Interview with Professor Moon Hee Choi
Q1. Why do you think that gender-based hatred occurs in Korea?
A1. Before we discuss the term “gender-based hatred,” I think we should first define the correlation between gender-based hatred and other factors of our society. I think focusing on other factors that cause this phenomenon is a basic step to understanding the main cause of this hatred. Next, I think we should clarify the reasons why both the producers and the counterparties of hatred are exchanging the same offensive remarks. As the gender-based hatred comments do not appear in logical ways, the responses to the comments are also expressed in unreasonable ways. Furthermore, the terms are not based on actual males and females, so the image of the opposite gender is distorted. The way that hatred grows is by making an ideal image and comparing it with actual men and women in a real world. However, the perfect image they constructed does not exist in the real world, and the opposite of the ideal image is not realistic either. As we all know, not all women are Kimchinyeo, and not all men are Hannamchung. The distorted generalization is exacerbating the issue.
Q2. Then what can be a solution to Korea’s gender-based hatred?

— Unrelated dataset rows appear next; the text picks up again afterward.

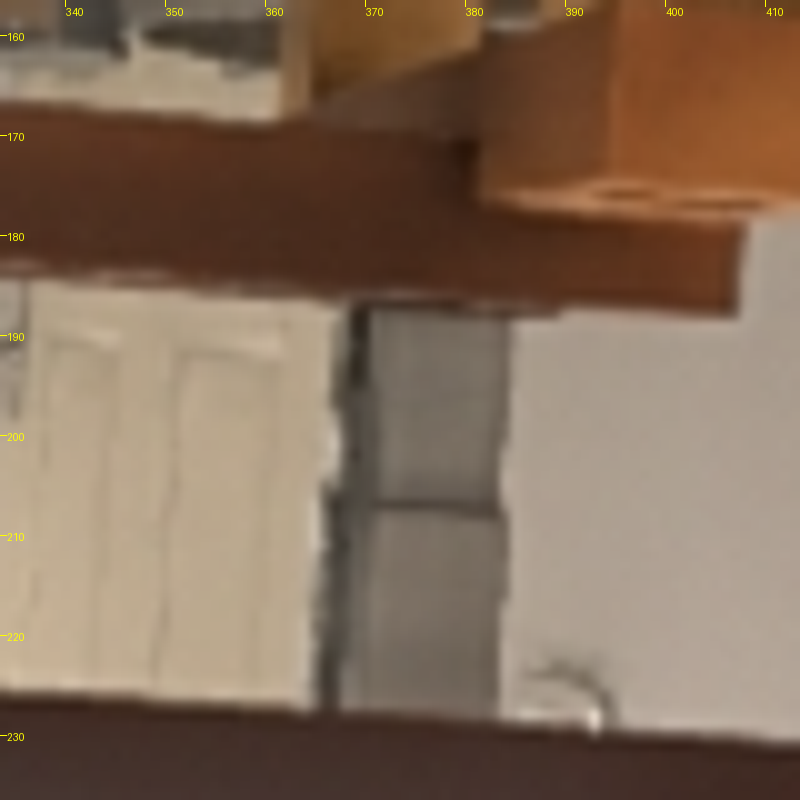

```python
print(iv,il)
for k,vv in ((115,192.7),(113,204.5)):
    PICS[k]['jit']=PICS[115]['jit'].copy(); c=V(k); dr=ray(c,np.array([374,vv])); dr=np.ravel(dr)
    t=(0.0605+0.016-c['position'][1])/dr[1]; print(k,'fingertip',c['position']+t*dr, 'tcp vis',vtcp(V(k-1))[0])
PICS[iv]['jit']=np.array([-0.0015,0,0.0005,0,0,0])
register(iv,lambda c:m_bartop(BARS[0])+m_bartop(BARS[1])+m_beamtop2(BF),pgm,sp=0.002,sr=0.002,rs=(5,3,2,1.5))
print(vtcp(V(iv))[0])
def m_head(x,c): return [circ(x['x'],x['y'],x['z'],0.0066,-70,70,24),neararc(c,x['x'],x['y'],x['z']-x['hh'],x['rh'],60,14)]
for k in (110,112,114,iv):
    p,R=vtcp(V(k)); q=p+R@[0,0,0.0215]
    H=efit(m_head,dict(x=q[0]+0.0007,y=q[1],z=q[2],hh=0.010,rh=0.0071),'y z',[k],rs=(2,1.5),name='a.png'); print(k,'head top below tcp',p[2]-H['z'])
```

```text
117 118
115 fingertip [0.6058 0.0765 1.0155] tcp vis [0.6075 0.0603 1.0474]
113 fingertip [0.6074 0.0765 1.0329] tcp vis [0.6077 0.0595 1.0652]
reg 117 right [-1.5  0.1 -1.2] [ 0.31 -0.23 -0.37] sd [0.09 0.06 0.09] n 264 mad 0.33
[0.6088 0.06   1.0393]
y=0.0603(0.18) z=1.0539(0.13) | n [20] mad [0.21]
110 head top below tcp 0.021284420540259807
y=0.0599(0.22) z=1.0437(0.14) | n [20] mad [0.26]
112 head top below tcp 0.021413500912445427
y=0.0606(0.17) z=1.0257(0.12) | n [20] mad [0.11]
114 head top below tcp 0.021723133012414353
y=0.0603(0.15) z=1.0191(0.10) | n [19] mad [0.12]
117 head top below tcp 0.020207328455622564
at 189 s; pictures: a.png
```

A2. What gender-based hatred communities are doing now is responding in the same manner because doing so brings attention. Many people will think about enacting a hatred-regulating law. Enacting a law, however, cannot be the best solution to end the hatred because I think a law should be constructed after conducting a concrete discussion on this problem. Unless a law is implemented after analyzing the fundamental cause of this problem, the law will only be a temporary solution and will deter the public from making a social consensus on this problem. Thus, I think understanding the core reason for hatred is the solution.
Q3. Do you think the self-purification process will occur?

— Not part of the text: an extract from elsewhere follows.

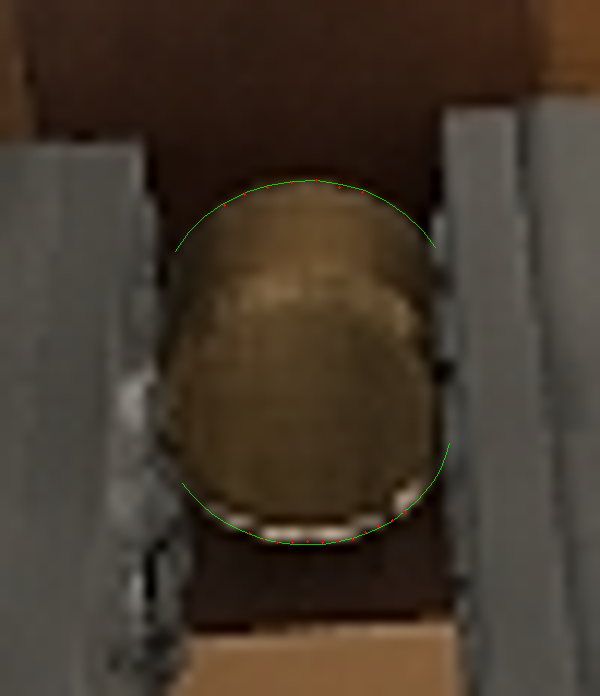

A3. Self- purification of gender-based hatred is a voluntary effort to change the debates into a productive discussion. I think self-purification can only occur when people view this situation from the standpoint of a third party. Realistically, self-purification cannot occur in the near future. Therefore, people should participate in debates to change the ways of discussion into more productive manners. If people spend a long time making this discussion of hatred rationally, then we can expect self- purification.

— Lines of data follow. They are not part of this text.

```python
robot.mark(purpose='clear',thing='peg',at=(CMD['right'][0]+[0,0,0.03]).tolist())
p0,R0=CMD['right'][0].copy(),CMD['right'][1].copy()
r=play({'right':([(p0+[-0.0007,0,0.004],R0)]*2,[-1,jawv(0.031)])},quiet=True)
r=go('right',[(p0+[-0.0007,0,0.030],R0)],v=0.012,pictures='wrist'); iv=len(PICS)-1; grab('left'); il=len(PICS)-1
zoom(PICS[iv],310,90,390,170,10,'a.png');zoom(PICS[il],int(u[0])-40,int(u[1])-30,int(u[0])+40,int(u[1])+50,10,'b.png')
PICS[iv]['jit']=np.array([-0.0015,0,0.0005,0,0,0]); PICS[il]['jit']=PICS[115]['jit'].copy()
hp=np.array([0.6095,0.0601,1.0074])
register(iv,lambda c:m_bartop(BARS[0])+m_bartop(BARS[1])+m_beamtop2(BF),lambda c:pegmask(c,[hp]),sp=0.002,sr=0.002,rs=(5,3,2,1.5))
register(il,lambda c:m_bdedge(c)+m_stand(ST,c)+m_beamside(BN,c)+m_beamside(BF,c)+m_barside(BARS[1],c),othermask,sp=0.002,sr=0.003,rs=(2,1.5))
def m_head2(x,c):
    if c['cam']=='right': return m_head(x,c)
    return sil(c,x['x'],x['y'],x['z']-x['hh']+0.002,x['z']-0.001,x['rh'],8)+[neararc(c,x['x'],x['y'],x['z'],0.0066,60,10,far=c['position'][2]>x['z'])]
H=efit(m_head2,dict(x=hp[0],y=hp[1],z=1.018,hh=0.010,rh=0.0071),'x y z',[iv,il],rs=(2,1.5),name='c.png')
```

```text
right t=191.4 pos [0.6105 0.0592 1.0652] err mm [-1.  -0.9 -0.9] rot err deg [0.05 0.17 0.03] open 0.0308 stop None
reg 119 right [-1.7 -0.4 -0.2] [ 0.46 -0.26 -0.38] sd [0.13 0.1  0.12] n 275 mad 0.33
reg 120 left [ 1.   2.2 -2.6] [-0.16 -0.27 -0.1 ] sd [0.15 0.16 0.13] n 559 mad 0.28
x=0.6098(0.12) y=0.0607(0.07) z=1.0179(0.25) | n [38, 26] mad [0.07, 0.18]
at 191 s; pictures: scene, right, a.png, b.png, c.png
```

The hatred of the opposite gender might be an outlet for young people’s anger toward Korean society. The anger, however, might not be directly related to the opposite gender in this country. Instead, the hatred might be exploding complaints about Korean society. Therefore, we should examine the underlying cause and find out some ways to deal with them. People should also make efforts to divert the offensive remarks by choosing more productive means of discussion. Although it will a take long time to reach the self-purification process, people should keep paying attention to the deeply rooted problem and respond in reasonable ways.